Die hundertprozentige Tochter des Chemiekonzerns BASF, die BASF IT Services, hat damit vollendet, was die Mutter BASF vor fünf Jahren begonnen hat. Damals habe es eine Unzahl an Rechnern gegeben, berichtet Ruckert, der bei BASF die PC-Standardisierung auf den Weg brachte. "Die Anzahl der PC-Typen haben wir auf dem Ludwigshafener Campus auf zwei reduziert." Damit nicht genug: Im Jahr 2000 suchte BASF IT erneut nach weiteren Möglichkeiten für eine Straffung und Standardisierung der Prozesse. Das konzernweite Programm "Fit for the future" war bereits 2001 ausgerufen, in dessen Rahmen "Kostenvorteile" von 400 Millionen Euro pro Jahr erzielt werden sollten. Danach leitete Ruckert das Projekt Global PC-Standardisation (GPS). Es ist ein Bestandteil des "Esprit-Programms, das den Umbau der IT-Systemlandschaft fokussiert. Auch deshalb formierte der BASF-Vorstand eine eigenständige IT-Gesellschaft, die die Prozesse im Haus erneut unter die Lupe nahm - BASF IT Services, intern auch BIS genannt.

Die Besonderheit: Um die Unabhängigkeit von der Mutter zu untermauern, suchte man sich einen zentralen Standort in Europa - in der Schweiz. Der Hauptsitz der BASF IT Services liegt im kleinen Wädenswil an der Nordseite des Zürichsees mit Alpenpanorama. Gerne richtet Geschäftsführer Krakau seinen Blick auch auf den externen Markt. "Die Tinte ist noch nicht getrocknet", sagt Marketing-Mann Krakau auf die Frage, weshalb er noch nichts zu den neuen Vertragsabschlüssen mit externen Kunden sagen darf. Derzeit verzeichnet der Wädenswiler IT-Dienstleister nur fünf Prozent externen Umsatz. "Für 2005 erwarten wir hier 60 Millionen Euro Umsatz", erzählt Krakau. Der Gesamtumsatz der Firma liegt derzeit bei etwa 450 Millionen Euro, soll aber um zehn bis fünfzehn Prozent fallen - und dies ist nicht zuletzt eine Folge der Verschlankung der Geschäftsprozesse.
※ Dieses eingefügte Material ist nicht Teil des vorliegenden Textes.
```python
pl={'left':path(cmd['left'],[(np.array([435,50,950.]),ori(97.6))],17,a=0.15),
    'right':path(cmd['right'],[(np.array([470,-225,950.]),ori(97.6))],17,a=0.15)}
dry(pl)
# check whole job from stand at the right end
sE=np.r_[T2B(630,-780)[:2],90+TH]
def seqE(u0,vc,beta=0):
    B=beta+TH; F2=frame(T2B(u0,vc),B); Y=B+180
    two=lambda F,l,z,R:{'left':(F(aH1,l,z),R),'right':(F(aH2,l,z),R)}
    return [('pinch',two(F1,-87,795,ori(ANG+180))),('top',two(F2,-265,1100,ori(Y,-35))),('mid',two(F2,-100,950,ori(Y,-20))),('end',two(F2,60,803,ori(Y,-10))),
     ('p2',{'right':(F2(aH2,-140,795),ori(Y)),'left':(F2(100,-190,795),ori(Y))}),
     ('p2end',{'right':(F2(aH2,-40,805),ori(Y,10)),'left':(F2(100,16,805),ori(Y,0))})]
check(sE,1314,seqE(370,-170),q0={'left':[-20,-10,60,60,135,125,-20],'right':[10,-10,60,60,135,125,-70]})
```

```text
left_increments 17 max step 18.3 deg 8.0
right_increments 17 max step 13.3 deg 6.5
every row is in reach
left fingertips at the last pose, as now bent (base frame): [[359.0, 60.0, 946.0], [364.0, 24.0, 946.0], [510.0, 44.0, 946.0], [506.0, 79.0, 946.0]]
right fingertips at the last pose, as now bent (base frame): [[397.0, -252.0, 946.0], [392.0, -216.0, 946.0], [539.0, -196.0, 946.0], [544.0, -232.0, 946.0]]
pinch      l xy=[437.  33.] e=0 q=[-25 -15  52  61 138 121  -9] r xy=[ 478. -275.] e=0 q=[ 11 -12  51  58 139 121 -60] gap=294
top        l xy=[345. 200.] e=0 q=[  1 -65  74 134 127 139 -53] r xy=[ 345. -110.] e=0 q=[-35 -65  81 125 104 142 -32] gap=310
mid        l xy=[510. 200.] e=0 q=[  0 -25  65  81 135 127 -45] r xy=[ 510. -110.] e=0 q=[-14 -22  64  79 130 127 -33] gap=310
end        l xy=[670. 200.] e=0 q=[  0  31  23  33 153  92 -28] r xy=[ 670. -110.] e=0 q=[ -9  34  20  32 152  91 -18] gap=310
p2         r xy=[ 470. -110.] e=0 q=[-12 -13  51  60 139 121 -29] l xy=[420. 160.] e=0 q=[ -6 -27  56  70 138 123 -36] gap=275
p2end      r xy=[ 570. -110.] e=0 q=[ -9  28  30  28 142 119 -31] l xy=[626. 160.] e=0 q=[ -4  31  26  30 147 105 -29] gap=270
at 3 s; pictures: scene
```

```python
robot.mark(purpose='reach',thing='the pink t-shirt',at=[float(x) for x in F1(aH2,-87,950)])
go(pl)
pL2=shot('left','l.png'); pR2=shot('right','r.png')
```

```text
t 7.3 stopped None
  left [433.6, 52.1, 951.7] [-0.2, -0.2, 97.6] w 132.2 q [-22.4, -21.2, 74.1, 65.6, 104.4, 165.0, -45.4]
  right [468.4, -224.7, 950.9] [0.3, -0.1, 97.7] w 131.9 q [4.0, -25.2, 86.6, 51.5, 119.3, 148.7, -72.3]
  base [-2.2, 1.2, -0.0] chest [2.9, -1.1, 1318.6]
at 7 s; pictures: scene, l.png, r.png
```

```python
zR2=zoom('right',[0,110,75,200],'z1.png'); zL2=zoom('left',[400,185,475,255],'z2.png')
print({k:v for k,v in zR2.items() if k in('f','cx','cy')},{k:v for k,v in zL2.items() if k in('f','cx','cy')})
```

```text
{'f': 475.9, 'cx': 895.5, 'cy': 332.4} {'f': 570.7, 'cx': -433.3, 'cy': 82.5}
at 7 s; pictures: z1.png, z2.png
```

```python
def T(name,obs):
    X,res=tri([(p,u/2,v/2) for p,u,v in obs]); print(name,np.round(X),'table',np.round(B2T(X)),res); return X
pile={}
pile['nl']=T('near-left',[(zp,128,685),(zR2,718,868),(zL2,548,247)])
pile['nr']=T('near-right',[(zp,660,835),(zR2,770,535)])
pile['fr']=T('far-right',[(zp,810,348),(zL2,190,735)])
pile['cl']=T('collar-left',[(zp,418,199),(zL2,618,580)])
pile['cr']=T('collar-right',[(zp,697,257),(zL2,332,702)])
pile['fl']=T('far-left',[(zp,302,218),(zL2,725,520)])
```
Krakau zögert, wenn er die Entscheidungsprozesse bei BASF erläutern soll, denn er möchte das Geschäft nach draußen verbessern - BASF sei da nur ein Kunde. Das GPS-Projekt unter dem Esprit-Mantel versteht er nur als Referenz für externe Kunden, verhehlt aber nicht, dass der Umsatz von BASF IT Services in etwa dem gesamten IT-Budget von BASF entspricht. Das GPS-Projekt hat das Steering-Kommitee mit IT-Vorstand Uwe Bock und den ITLeitern der Geschäftseinheiten beschlossen. "Wir hatten stets die Unterstützung vom oberen BASF-Management", so Ruckert. Dadurch seien auch die Verantwortlichkeiten geklärt - ein Schlüsselfaktor für das Projekt.

IT-Manager Wilsdorf ist im Großen und Ganzen zufrieden: "Man kann bei einem Projekt dieser Größenordnung keine Perfektion erwarten, es stehen noch Zusammenlegungen von Anwendungen sowie die Standardisierung der Peripherie an." Etwa vier Fünftel der Arbeit sei getan, so schätzt der IT-Manager - wesentliche Schritte seien gemacht, um Fehler schneller beheben, die Servicequalität verbessern und IT-Kosten senken zu können. Doch für eine Daumenrechnung sei es noch zu früh.